„Was beliebt Ihm zu meinen, mein Herzenssöhnchen? Es wird immer schlimmer mit meinem Gehör von Tag zu Tage?“

„Ich sage auch, daß die Innerste — die Doris eine feine Stimme hat und sie weit hinausschickt!“ schrie der Korporal Jochen Brand. „Ich bin nicht der erste, der sie auf sechs Meilen ins Land vernommen hat, und den sie hergesungen hat nach dieser verdammten, gottverfluchten Räuberhöhle. Und an Boten für ihre Wege fehlt’s ihr auch nicht; wenn nur der Botenlohn danach wäre!“

„Ei, ei, mein Söhnchen, was sagt Er da! Besinne Er sich doch, Korporal, daß Er zu dem Buschmüller spricht, der ein Dach und einen Platz am Tische hat für jedermann, von dem man zu Hause — nichts wissen will, und wenn er noch so glorreiche Bataillen gewonnen hat.
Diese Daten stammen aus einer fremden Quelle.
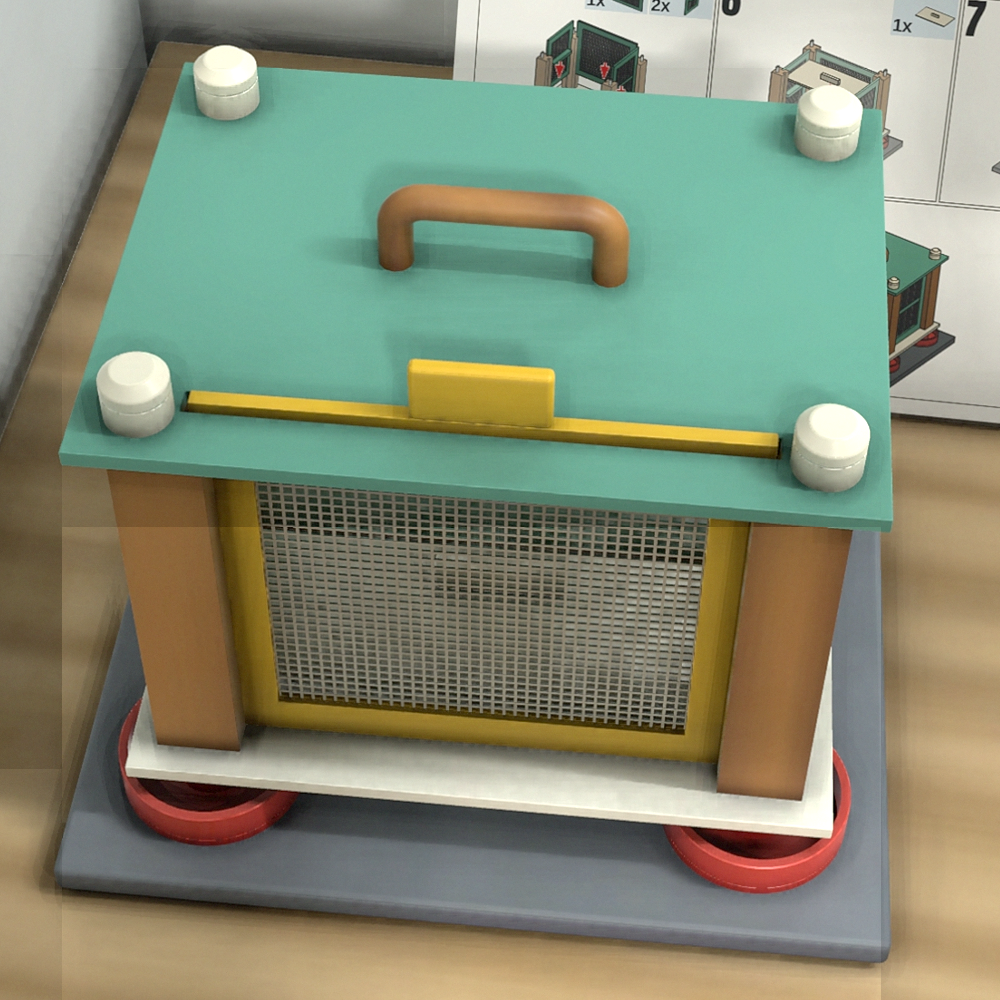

Ein guter Ruf ist das köstlichste Ding auf Erden und ein gut Gewissen —“

„Das zweitbeste Ding, Vater Radebrecker. Sapperlot, ich weiß alles und verlange auch von Ihm keine Brühe an den Braten. Also die Innerste sitzt in der Stube?“

„Wie’s Täubchen im Neste; — und Er ist willkommen, Jochen, wenn man Ihn gleich in Grund über die Schulter ansieht. Geh’ Er nur hinein; ich habe noch hier draußen zu schaffen und komme nach.“

„Der Zwergenkönig vom Hübichenstein ist nichts gegen Ihn, Meister Radebrecker!“ seufzte der gute Kriegsmann des Herzogs Ferdinand und stiefelte mit gehobenen Knien wie ein Storch über die Hausschwelle. Der Alte schlich sich wie ein Fuchs um die Ecke seines Hauses und kicherte vergnüglich in sich hinein.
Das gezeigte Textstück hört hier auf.